Raptor Pharma Reports Data in Journal of Pediatrics Showed Procysbi Improved Life Quality
Raptor Pharmaceutical Corp.
(Nasdaq: RPTP) today announced that data from its open label extension study of
delayed-release cysteamine bitartrate (PROCYSBI^®) has been published in the
Journal of Pediatrics [DOI: 10.1016/j.jpeds.2014.05.013]. The study
demonstrated that patients with nephropathic cystinosis who took PROCYSBI for
two years were able to sustain optimal cystine control in their white blood
cells and preserve kidney function over the long term, and had significant
improvements in social, school and total functioning based on validated
quality of life measurement scales.
The prospective, controlled, open label, single-arm study followed 40 patients
with nephropathic cystinosis treated with PROCYSBI for two years to assess
efficacy in cystine depletion in peripheral white blood cells, to assess the
dose required to maintain white blood cell (WBC) content of cystine below 1
nmol ½ cystine/mg protein, to measure quality of life using the Pediatric
Quality of Life Inventory (PedsQL™), change in estimated glomerular filtration
rate, and change in height Z-score.
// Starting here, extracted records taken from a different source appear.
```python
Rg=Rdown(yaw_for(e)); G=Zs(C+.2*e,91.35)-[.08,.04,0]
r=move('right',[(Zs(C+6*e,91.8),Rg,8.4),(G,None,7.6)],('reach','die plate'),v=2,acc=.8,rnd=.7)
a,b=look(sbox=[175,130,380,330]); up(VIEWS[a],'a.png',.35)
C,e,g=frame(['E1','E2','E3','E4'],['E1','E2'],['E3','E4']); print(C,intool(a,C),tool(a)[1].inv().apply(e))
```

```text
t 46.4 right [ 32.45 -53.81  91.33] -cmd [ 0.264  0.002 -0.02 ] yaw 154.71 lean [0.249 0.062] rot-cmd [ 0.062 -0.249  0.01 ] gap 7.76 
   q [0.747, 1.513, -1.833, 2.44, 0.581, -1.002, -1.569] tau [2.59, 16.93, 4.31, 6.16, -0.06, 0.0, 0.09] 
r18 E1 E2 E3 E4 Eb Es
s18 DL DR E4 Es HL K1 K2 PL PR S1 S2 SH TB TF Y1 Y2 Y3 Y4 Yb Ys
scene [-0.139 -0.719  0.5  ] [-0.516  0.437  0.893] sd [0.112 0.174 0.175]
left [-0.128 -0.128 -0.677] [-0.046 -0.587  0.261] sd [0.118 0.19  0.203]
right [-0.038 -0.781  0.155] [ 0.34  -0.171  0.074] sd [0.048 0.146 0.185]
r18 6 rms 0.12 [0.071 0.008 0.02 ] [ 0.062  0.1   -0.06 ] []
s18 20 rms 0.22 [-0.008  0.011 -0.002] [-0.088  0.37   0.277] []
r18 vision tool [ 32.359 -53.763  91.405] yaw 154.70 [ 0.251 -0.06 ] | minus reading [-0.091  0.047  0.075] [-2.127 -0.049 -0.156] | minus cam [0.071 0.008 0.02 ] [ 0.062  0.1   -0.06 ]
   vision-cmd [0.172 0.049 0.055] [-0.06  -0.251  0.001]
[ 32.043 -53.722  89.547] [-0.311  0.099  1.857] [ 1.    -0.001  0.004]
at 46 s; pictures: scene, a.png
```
The objective was to determine the
long-term effects of PROCYSBI therapy in patients with the disease.
Control of WBC Cystine
Over two years of treatment, the mean WBC cystine was maintained under optimal
control of <1 nmol ½ cystine/mg protein, and the dose of PROCYSBI decreased
from 43.5 to 40.1 mg/kg/d (p = .05).
Maintenance of Kidney Function
Kidney function deteriorates over time in nephropathic cystinosis patients who
often require a kidney transplant early in life. In this study, kidney
function as monitored by eGFR remained stable over two years of treatment.
Change in Quality of Life
Using the validated PedsQL™ score, investigators documented a significant and
persistent improvement in patients who had switched from immediate-release
cysteamine to PROCYSBI, over two years of treatment, in three measures: social
function (p = .049), school function (p = .004), and in total function (p =
.048). Investigators assessed the subsequent change from all baseline values
in the PedsQL™ and demonstrated that the changes persisted after two years of
PROCYSBI therapy. Changes in physical and emotional quality of life scales
over the two years of study were not changed.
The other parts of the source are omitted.